O Senado Federal rejeitou, na noite da última quarta-feira, 29 de abril de 2026, a indicação de Jorge Messias, advogado-geral da União do governo Luiz Inácio Lula da Silva, para uma vaga no Supremo Tribunal Federal (STF). Com 34 votos a favor e 42 contra, a Casa Alta protagonizou um veto que não ocorria há 132 anos, desde 1894, configurando uma crise de grandes proporções para o Palácio do Planalto.
Em resposta à derrota, parlamentares bolsonaristas intensificam articulações com o presidente do Senado, Davi Alcolumbre (União-AP), para barrar eventuais outras indicações presidenciais ao posto até as eleições de outubro. Senadores consultados pelo Estadão revelaram ter solicitado a Alcolumbre que segure as nomeações pelos próximos seis meses, argumentando que qualquer novo nome precisará de um pacto com o Senado para evitar o mesmo destino de Messias.

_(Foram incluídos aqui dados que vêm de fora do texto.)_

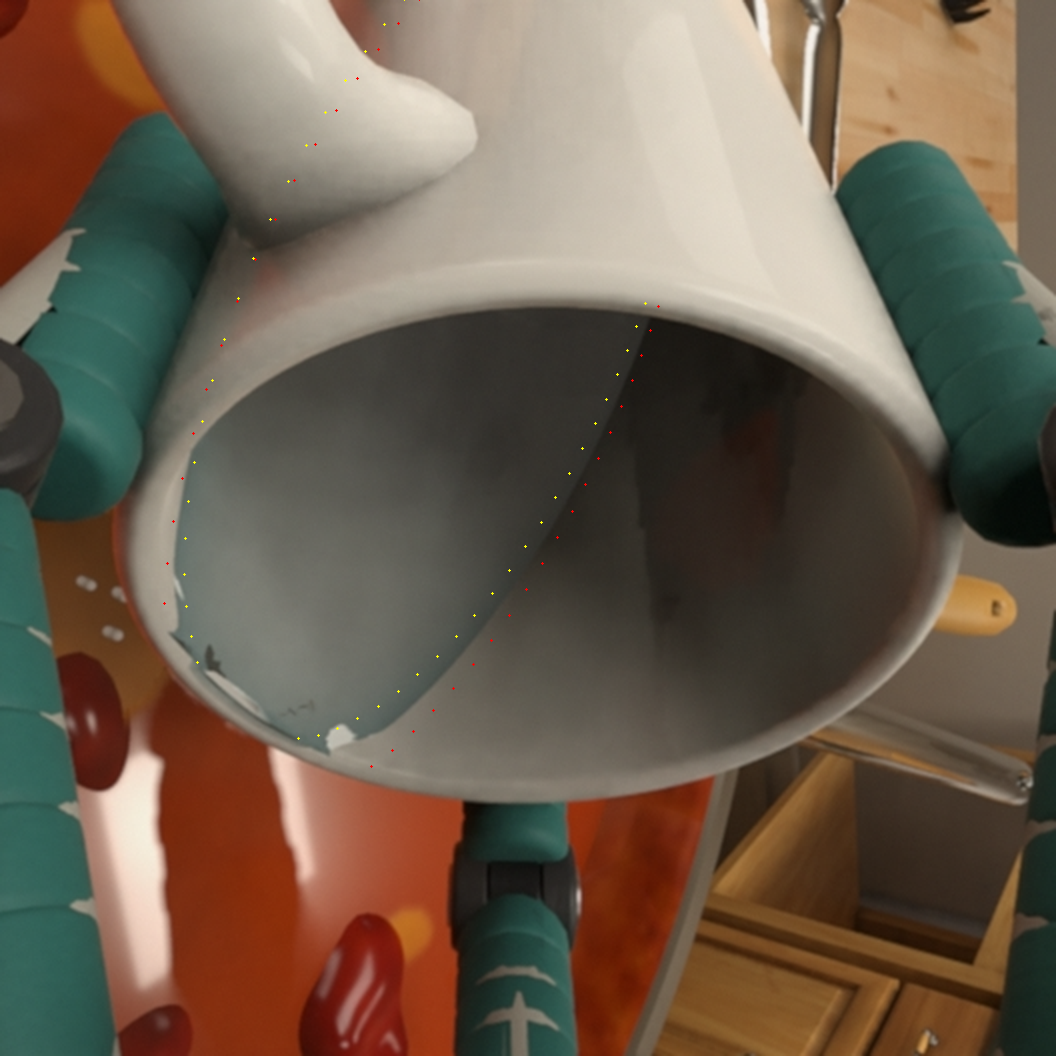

Nesse cenário de impasse, o ex-presidente do Senado, Rodrigo Pacheco (PSB-MG), emerge como o único nome de consenso dentro da Casa para ser aprovado, já contando com o aval de Alcolumbre. Pacheco, que migrou do PSD para o PSB no mês passado para se lançar pré-candidato ao governo de Minas Gerais com apoio de Lula, é visto como uma ponte. “Acho que o Pacheco teria evitado muitas resistências que tiveram agora nessa votação. Dificilmente haverá análise de um novo nome antes da eleição, a não ser o nome do Pacheco”, afirmou o senador Efraim Filho (PL-PB).

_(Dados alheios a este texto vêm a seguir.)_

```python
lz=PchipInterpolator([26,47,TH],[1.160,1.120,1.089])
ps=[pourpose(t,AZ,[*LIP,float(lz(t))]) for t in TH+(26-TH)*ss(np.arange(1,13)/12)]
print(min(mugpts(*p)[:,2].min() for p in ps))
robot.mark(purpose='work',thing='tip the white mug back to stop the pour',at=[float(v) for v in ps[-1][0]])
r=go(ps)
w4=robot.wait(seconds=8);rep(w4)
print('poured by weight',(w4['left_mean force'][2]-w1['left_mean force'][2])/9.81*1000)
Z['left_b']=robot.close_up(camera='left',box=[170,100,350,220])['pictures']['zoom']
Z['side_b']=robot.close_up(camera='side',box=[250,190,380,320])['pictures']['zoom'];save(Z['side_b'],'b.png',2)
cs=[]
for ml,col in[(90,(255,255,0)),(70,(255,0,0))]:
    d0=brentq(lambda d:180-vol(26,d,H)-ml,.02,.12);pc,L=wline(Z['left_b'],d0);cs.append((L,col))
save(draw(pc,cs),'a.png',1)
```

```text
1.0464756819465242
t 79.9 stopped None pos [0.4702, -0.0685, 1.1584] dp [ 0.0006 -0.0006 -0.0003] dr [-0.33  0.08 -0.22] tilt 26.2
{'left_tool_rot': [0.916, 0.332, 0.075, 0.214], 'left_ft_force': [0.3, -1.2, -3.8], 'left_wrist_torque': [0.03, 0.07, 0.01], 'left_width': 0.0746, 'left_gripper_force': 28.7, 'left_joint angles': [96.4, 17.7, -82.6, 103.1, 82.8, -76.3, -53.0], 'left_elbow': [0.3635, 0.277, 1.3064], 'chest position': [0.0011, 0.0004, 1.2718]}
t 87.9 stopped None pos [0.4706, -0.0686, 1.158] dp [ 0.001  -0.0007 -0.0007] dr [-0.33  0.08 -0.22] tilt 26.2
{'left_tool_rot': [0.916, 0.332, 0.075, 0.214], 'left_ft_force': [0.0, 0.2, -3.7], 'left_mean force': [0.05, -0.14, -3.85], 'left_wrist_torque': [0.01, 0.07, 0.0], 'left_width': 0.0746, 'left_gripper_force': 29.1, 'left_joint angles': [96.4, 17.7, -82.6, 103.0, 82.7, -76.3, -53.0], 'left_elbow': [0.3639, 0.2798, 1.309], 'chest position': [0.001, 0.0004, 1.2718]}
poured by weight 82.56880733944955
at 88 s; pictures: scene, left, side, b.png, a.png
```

O desejo da oposição já havia sido manifestado durante a sabatina de Messias na Comissão de Constituição e Justiça (CCJ), com senadores defendendo que a votação fosse adiada para depois da definição do futuro presidente do país em 2027. Os senadores Márcio Bittar (PL-AC) e Marcos Rogério (PL-RO) foram alguns dos que expressaram essa visão. “Esse não seria o momento adequado para fazer essa sabatina e essa votação. Daqui a pouco vêm as eleições gerais, e o brasileiro irá às urnas para definir o rumo político do País. Então o melhor seria não votar a indicação até que o povo decida o rumo que ele quer para o Brasil”, declarou Rogério na ocasião, ecoando uma tática semelhante à utilizada pelos republicanos americanos em 2016, que bloquearam a indicação de Merrick Garland por Barack Obama, permitindo que Donald Trump preenchesse a vaga.